What do you think about reintroducing this species? Or more generally what about the reintroduction of other species?

Posted
It is most common in streams and lakes of North America and Europe above 40°N latitude. They are fairly common in Lake Erie but are also found in the other Great Lakes.[/Quote]

 

http://en.wikipedia.org/wiki/Burbot

 

Most area of the UK, is probably a little to far south, based on London being 32N and much of the area borderline to their favored breeding conditions. However. I can't imagine a political opposition and other than water temperatures, I can't figure a scientific reason, frankly either direction, for or against.

Posted (edited)

Imho, you must seek for scientific reasons of why should you reintroduce the specie or not within the same area that studies environments and Ecology. In the first place you should know perfectly clear the reasons that lead to the extinction of the specie. If that interrogative, isn´t perfectly clear and you don`t make the adjustments to fix the issue, you could reintroduce the specie and maybe in some years to come it could probably disappear once again. Second you should consider that everytime a given specie disappears from any given habitat, the habitat must make arrangements in it in order to assure the subsistence of it by reaching a new equilibrium, and if you reintroduce the specie after more than 40 years of its original dissapearing, maybe the results in that habitat could be more damaging than the absence of the dissapeared specie, by forcing it to regain a new equilibrium, that is probable that it will not be as it was in the first place.

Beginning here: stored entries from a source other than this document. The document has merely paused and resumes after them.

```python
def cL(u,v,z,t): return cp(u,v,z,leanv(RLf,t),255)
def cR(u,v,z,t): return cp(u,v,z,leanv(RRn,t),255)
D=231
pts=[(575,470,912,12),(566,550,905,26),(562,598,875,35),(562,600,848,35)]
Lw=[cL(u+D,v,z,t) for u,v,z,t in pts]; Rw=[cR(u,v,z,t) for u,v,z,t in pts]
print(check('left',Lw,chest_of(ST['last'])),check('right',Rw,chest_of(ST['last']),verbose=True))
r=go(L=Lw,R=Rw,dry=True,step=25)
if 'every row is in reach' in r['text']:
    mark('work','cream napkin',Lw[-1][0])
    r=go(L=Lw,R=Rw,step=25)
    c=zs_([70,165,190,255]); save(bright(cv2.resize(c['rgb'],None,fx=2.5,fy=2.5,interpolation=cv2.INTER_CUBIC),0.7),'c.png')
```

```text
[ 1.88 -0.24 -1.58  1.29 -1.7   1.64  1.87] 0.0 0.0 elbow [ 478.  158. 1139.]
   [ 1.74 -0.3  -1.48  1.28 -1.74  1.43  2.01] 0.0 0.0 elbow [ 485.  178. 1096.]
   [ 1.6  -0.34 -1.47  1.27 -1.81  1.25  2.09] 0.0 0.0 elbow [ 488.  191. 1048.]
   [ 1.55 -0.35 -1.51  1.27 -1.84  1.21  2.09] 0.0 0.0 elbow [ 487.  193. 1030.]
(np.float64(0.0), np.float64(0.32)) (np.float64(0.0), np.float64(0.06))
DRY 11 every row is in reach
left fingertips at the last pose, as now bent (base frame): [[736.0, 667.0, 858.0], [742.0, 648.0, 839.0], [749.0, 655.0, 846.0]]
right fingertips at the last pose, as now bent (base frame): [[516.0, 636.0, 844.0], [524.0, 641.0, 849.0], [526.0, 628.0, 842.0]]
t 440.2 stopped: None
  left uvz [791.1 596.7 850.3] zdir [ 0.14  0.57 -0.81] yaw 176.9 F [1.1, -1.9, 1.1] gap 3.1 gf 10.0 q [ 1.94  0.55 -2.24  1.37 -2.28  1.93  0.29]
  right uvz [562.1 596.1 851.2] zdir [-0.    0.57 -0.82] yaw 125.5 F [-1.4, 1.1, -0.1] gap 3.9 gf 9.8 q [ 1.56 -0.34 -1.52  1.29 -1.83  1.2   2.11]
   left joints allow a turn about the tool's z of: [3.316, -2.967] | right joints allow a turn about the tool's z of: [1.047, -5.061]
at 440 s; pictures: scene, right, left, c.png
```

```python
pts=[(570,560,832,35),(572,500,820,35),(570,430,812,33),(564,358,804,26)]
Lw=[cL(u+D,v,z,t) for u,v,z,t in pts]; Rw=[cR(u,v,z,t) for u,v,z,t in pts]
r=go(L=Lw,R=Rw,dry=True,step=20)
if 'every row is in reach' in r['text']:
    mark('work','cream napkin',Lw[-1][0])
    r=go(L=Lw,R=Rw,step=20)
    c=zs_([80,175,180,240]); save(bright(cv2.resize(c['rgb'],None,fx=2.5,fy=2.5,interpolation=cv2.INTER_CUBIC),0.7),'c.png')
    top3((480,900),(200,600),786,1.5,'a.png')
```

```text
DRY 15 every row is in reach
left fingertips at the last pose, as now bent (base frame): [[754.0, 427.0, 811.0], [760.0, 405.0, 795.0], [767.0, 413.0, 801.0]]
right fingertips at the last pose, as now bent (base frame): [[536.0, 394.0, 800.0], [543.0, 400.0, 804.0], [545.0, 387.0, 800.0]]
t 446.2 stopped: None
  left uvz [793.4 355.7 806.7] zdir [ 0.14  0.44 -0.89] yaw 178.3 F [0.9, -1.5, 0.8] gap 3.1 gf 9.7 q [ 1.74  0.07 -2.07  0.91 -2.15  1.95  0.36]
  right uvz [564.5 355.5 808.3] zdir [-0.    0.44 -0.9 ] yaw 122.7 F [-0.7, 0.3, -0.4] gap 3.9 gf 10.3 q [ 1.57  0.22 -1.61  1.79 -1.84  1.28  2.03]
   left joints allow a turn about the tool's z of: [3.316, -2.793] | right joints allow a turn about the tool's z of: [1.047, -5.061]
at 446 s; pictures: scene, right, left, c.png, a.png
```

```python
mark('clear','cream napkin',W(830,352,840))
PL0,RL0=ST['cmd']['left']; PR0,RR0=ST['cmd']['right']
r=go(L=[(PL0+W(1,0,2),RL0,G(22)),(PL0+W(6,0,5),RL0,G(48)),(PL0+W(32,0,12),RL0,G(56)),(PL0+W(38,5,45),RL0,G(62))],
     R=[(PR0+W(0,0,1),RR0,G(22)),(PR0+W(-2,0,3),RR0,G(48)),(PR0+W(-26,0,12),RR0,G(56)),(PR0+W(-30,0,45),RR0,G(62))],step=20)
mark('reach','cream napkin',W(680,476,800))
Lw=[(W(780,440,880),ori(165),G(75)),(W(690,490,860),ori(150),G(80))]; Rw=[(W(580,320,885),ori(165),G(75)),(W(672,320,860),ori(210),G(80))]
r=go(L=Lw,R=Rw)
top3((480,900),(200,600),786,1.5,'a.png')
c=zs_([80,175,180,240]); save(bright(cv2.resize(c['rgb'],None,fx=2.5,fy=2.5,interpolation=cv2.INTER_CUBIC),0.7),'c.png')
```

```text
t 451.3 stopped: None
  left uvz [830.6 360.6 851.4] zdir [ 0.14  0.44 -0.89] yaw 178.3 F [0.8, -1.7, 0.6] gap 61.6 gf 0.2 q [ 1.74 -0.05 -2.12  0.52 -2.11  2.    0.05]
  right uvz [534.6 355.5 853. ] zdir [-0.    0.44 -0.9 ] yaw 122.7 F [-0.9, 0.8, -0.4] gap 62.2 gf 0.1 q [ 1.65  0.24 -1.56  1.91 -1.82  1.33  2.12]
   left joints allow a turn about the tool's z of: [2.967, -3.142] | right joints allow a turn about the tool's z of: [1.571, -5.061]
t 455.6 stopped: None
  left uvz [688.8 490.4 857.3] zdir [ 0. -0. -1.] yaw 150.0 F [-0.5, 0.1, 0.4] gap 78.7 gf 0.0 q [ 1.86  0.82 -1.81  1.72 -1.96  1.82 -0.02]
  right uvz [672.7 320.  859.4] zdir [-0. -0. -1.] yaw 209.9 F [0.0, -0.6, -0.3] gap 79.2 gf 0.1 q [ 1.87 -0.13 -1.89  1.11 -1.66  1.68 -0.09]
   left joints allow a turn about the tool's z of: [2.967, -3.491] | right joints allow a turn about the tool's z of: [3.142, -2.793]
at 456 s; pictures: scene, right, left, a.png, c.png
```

Another very important issue, you don`t really know if the reintroduced specie will have the same behaviour than the specie that originally lived in the habitat, therefore the outcome of the reintroduction of it can be more hazardous to the environment than its lack (it will need another period of adjustment, that the habitat can probably not absorve).:confused:

 

Well another point to consider, is that in most experiments done throughout the world with the introduction of a diferent specie from a diferent habitat, the results of it, have been more damaging than the solution expected in the first place with the introduction of the new specie. Examples of this are very numerous, but I think that in the case of Australia, they have had to learn about this "sour drink", with some of their experiments in the area (rabbits, coyotes that were suposed to eat rabbits but prefered eating other species instead, camels who resulted more succesful than the local fauna, and the Brazilian Amazon toad, which not having any natural predators have multiplied its numbers to proportions of a plague, etc.) :doh:

 

In the specific case of the American Burbot, I don`t think that it was the same specie as in the Brittish one, since their evolution in time and distance, probably has made them differenciate one from the other, to make two subspecies of it.

 

:):-):)

Edited by Rickdog
Posted

There are burbot in other European countries. To me it would make sense to concentrate on these.

 

One question you raise quite correctly is "will they just die out again?".